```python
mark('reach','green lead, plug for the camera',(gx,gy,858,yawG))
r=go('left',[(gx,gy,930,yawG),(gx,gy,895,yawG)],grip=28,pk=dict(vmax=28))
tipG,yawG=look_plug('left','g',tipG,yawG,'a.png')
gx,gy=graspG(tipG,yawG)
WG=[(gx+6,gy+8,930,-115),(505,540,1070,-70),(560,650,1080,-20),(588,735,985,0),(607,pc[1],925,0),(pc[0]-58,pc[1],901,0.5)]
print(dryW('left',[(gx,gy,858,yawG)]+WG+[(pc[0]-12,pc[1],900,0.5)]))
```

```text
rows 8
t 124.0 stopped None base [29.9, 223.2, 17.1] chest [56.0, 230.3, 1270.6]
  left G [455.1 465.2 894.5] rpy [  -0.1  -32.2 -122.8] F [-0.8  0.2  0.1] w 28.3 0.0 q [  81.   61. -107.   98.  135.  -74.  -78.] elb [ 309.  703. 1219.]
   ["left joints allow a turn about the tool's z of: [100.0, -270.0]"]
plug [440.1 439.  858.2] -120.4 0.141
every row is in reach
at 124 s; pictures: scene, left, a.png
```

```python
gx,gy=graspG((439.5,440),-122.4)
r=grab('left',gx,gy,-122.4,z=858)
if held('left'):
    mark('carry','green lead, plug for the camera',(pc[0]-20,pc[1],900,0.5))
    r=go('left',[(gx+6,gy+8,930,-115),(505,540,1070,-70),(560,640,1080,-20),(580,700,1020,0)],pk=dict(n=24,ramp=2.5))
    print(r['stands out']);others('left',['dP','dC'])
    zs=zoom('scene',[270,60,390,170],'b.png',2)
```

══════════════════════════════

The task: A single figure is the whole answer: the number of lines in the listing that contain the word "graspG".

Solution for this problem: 2